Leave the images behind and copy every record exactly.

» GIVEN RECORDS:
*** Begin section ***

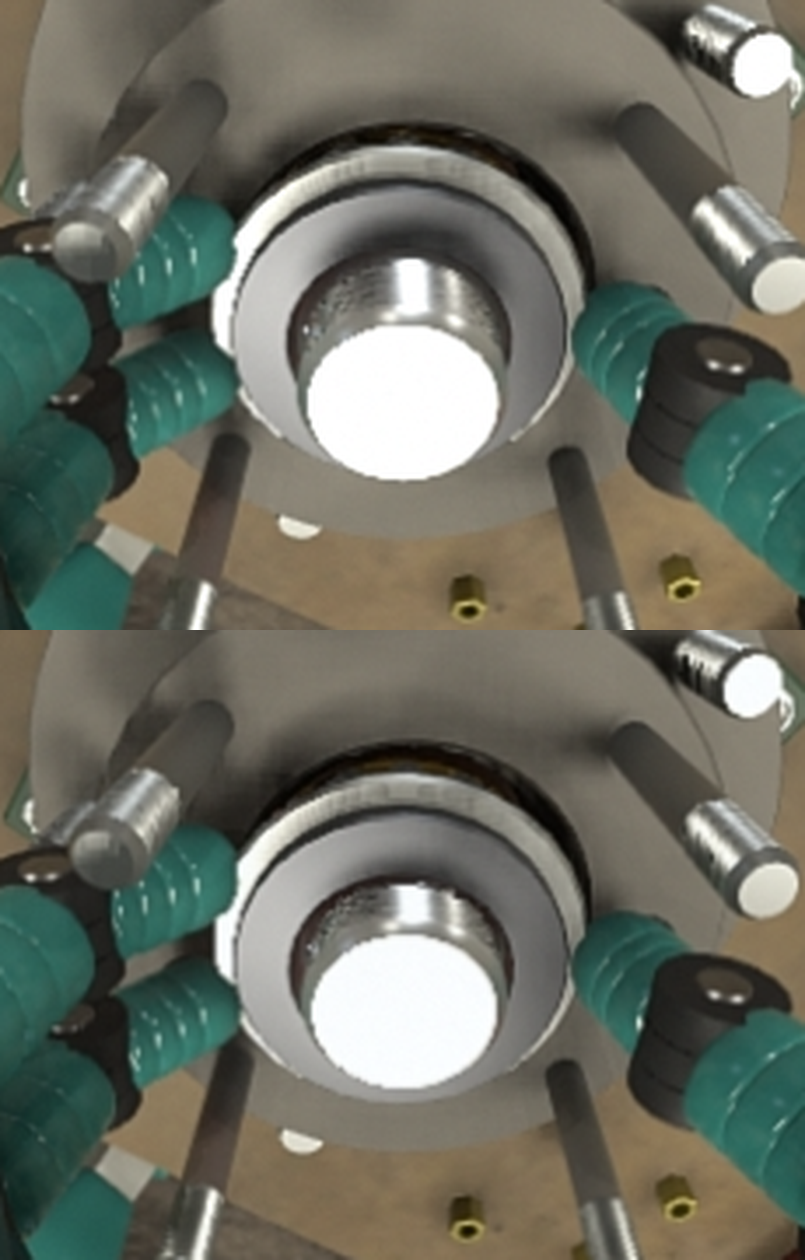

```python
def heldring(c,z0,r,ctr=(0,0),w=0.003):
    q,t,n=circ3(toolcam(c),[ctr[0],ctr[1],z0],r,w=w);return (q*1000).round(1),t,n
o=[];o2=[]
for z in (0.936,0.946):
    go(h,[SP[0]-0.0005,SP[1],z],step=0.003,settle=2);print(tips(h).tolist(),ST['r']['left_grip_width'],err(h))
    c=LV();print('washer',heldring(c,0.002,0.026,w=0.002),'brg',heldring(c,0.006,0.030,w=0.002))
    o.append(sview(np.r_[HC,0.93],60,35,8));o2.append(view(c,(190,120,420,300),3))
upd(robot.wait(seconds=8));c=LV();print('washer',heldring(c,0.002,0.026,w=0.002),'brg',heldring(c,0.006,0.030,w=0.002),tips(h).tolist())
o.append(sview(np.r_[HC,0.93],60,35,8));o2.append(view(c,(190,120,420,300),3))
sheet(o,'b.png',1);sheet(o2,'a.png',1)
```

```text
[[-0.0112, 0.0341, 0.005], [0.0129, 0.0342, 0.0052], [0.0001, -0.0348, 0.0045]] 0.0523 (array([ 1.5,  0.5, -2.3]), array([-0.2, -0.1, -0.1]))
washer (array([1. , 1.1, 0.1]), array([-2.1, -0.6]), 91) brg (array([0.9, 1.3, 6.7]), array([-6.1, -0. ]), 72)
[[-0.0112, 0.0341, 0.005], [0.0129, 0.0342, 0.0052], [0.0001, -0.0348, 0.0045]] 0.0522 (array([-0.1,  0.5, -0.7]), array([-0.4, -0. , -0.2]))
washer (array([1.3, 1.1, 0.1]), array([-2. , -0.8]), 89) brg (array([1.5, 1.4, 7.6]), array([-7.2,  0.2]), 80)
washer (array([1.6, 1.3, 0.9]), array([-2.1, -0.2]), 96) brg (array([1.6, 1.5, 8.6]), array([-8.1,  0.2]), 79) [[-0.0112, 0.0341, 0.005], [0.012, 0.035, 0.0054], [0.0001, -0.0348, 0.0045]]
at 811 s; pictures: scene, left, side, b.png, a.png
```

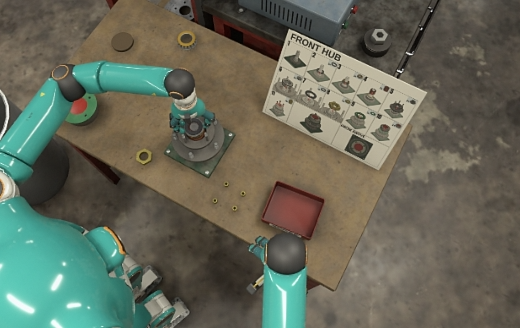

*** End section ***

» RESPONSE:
```python
def heldring(c,z0,r,ctr=(0,0),w=0.003):
    q,t,n=circ3(toolcam(c),[ctr[0],ctr[1],z0],r,w=w);return (q*1000).round(1),t,n
o=[];o2=[]
for z in (0.936,0.946):
    go(h,[SP[0]-0.0005,SP[1],z],step=0.003,settle=2);print(tips(h).tolist(),ST['r']['left_grip_width'],err(h))
    c=LV();print('washer',heldring(c,0.002,0.026,w=0.002),'brg',heldring(c,0.006,0.030,w=0.002))
    o.append(sview(np.r_[HC,0.93],60,35,8));o2.append(view(c,(190,120,420,300),3))
upd(robot.wait(seconds=8));c=LV();print('washer',heldring(c,0.002,0.026,w=0.002),'brg',heldring(c,0.006,0.030,w=0.002),tips(h).tolist())
o.append(sview(np.r_[HC,0.93],60,35,8));o2.append(view(c,(190,120,420,300),3))
sheet(o,'b.png',1);sheet(o2,'a.png',1)
```

```text
[[-0.0112, 0.0341, 0.005], [0.0129, 0.0342, 0.0052], [0.0001, -0.0348, 0.0045]] 0.0523 (array([ 1.5,  0.5, -2.3]), array([-0.2, -0.1, -0.1]))
washer (array([1. , 1.1, 0.1]), array([-2.1, -0.6]), 91) brg (array([0.9, 1.3, 6.7]), array([-6.1, -0. ]), 72)
[[-0.0112, 0.0341, 0.005], [0.0129, 0.0342, 0.0052], [0.0001, -0.0348, 0.0045]] 0.0522 (array([-0.1,  0.5, -0.7]), array([-0.4, -0. , -0.2]))
washer (array([1.3, 1.1, 0.1]), array([-2. , -0.8]), 89) brg (array([1.5, 1.4, 7.6]), array([-7.2,  0.2]), 80)
washer (array([1.6, 1.3, 0.9]), array([-2.1, -0.2]), 96) brg (array([1.6, 1.5, 8.6]), array([-8.1,  0.2]), 79) [[-0.0112, 0.0341, 0.005], [0.012, 0.035, 0.0054], [0.0001, -0.0348, 0.0045]]
at 811 s; pictures: scene, left, side, b.png, a.png
```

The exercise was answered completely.